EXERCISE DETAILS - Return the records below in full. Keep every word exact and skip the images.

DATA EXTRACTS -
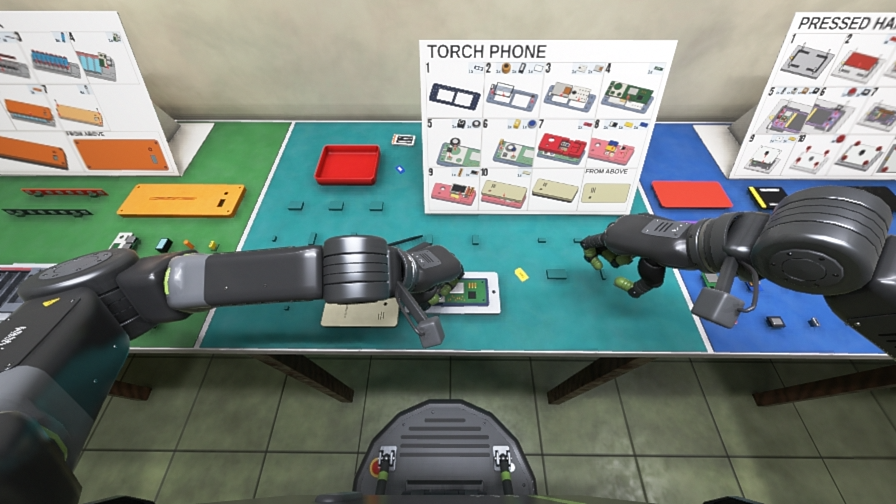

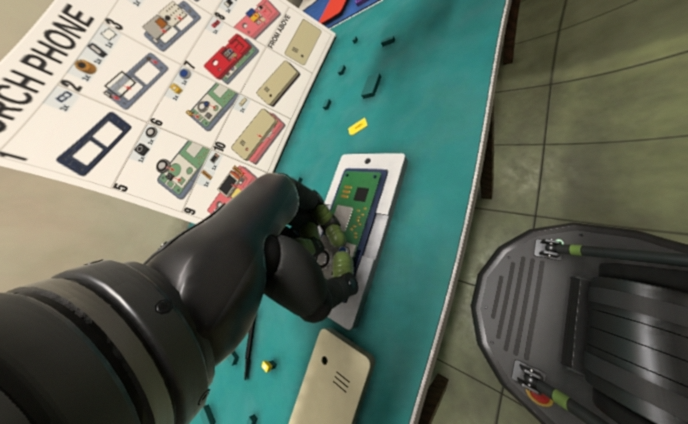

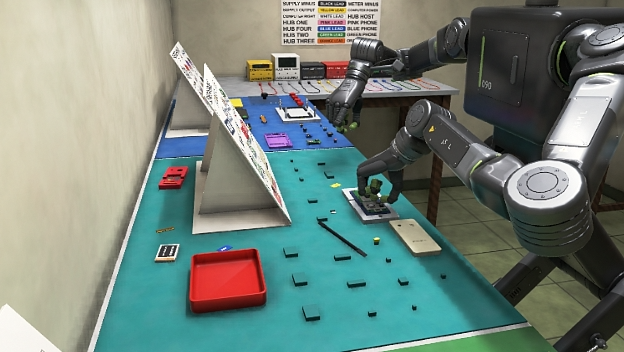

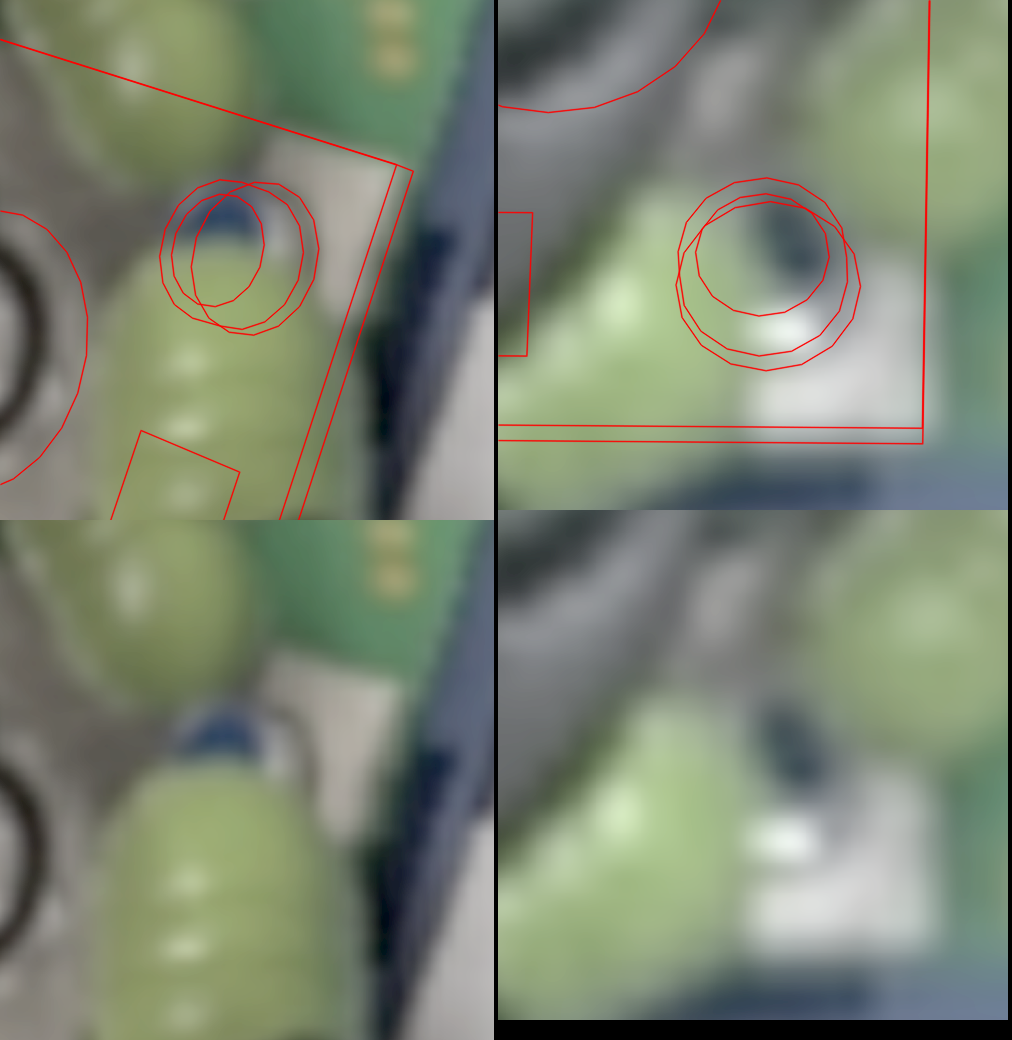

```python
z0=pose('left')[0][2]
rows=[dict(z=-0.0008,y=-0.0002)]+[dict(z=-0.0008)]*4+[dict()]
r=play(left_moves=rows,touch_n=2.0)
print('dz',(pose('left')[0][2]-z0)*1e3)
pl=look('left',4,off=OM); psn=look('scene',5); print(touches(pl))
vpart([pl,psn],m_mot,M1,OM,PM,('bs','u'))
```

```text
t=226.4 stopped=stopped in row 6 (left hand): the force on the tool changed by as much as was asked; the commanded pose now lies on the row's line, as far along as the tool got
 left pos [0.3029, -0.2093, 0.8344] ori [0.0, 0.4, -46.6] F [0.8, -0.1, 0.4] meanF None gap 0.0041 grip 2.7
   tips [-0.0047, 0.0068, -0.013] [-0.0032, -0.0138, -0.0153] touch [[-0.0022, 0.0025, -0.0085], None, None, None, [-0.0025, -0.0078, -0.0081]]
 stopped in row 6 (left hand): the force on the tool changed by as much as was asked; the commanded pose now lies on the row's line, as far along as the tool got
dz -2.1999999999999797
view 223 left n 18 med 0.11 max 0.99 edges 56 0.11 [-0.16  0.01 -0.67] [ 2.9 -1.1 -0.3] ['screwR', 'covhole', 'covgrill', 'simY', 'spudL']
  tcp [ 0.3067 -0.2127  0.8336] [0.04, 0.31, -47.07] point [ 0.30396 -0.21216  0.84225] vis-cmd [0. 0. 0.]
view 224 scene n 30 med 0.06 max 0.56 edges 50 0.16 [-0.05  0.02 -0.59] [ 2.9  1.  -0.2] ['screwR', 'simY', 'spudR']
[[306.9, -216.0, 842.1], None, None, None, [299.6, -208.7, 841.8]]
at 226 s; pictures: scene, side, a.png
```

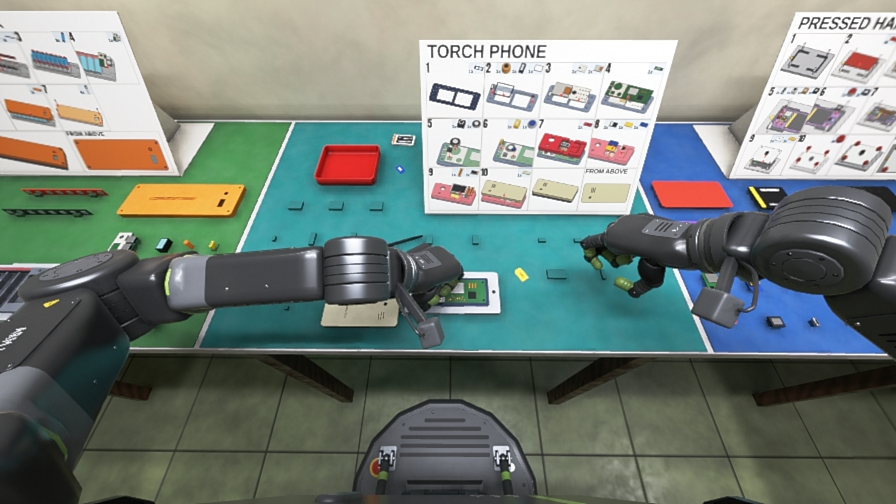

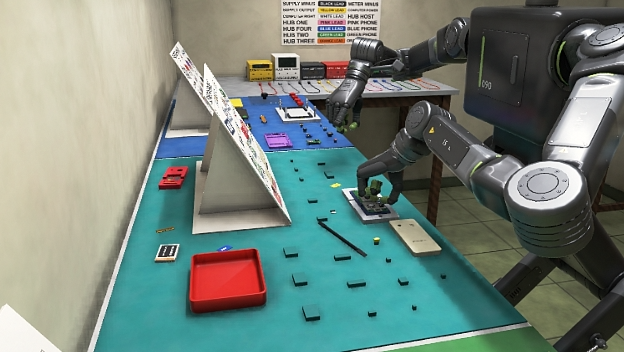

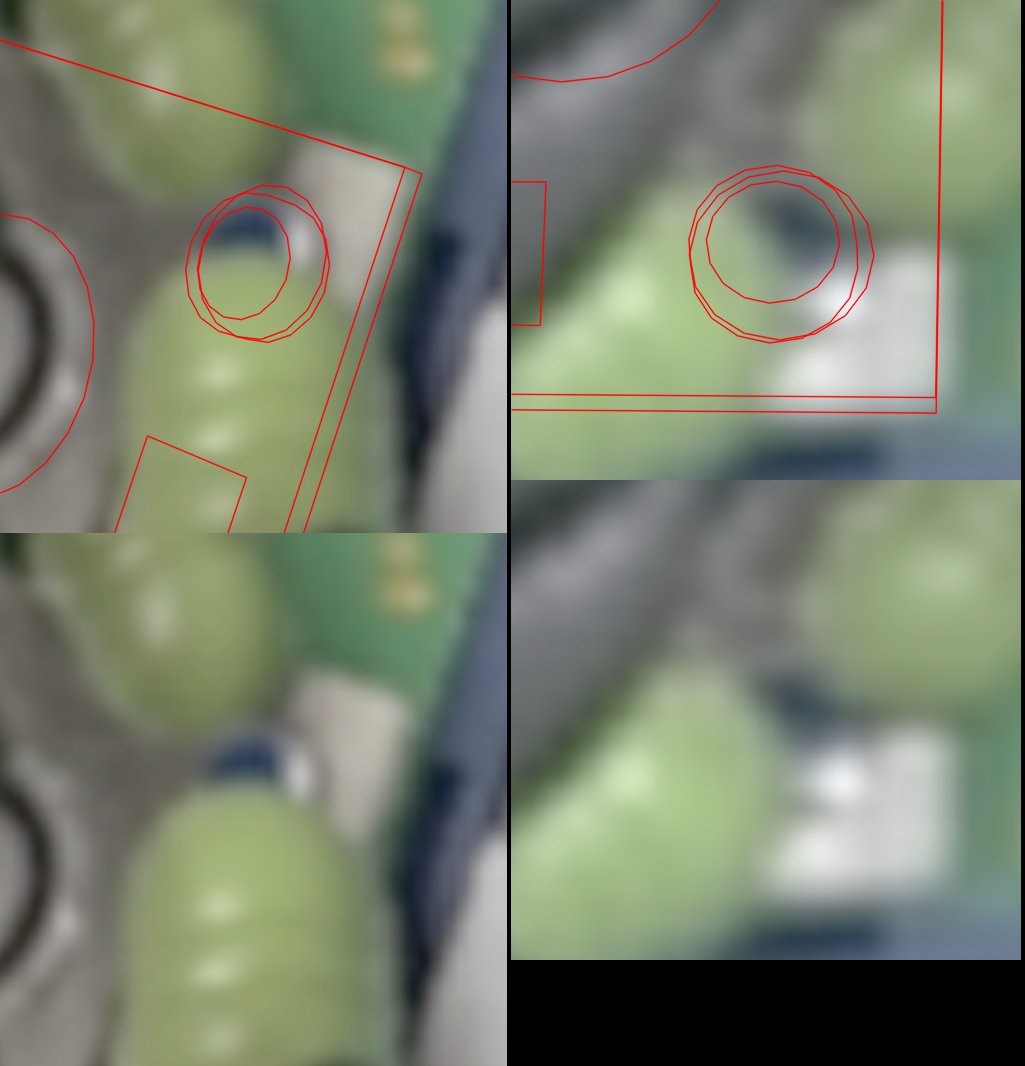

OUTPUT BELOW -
```python
z0=pose('left')[0][2]
rows=[dict(z=-0.0008,y=-0.0002)]+[dict(z=-0.0008)]*4+[dict()]
r=play(left_moves=rows,touch_n=2.0)
print('dz',(pose('left')[0][2]-z0)*1e3)
pl=look('left',4,off=OM); psn=look('scene',5); print(touches(pl))
vpart([pl,psn],m_mot,M1,OM,PM,('bs','u'))
```

```text
t=226.4 stopped=stopped in row 6 (left hand): the force on the tool changed by as much as was asked; the commanded pose now lies on the row's line, as far along as the tool got
 left pos [0.3029, -0.2093, 0.8344] ori [0.0, 0.4, -46.6] F [0.8, -0.1, 0.4] meanF None gap 0.0041 grip 2.7
   tips [-0.0047, 0.0068, -0.013] [-0.0032, -0.0138, -0.0153] touch [[-0.0022, 0.0025, -0.0085], None, None, None, [-0.0025, -0.0078, -0.0081]]
 stopped in row 6 (left hand): the force on the tool changed by as much as was asked; the commanded pose now lies on the row's line, as far along as the tool got
dz -2.1999999999999797
view 223 left n 18 med 0.11 max 0.99 edges 56 0.11 [-0.16  0.01 -0.67] [ 2.9 -1.1 -0.3] ['screwR', 'covhole', 'covgrill', 'simY', 'spudL']
  tcp [ 0.3067 -0.2127  0.8336] [0.04, 0.31, -47.07] point [ 0.30396 -0.21216  0.84225] vis-cmd [0. 0. 0.]
view 224 scene n 30 med 0.06 max 0.56 edges 50 0.16 [-0.05  0.02 -0.59] [ 2.9  1.  -0.2] ['screwR', 'simY', 'spudR']
[[306.9, -216.0, 842.1], None, None, None, [299.6, -208.7, 841.8]]
at 226 s; pictures: scene, side, a.png
```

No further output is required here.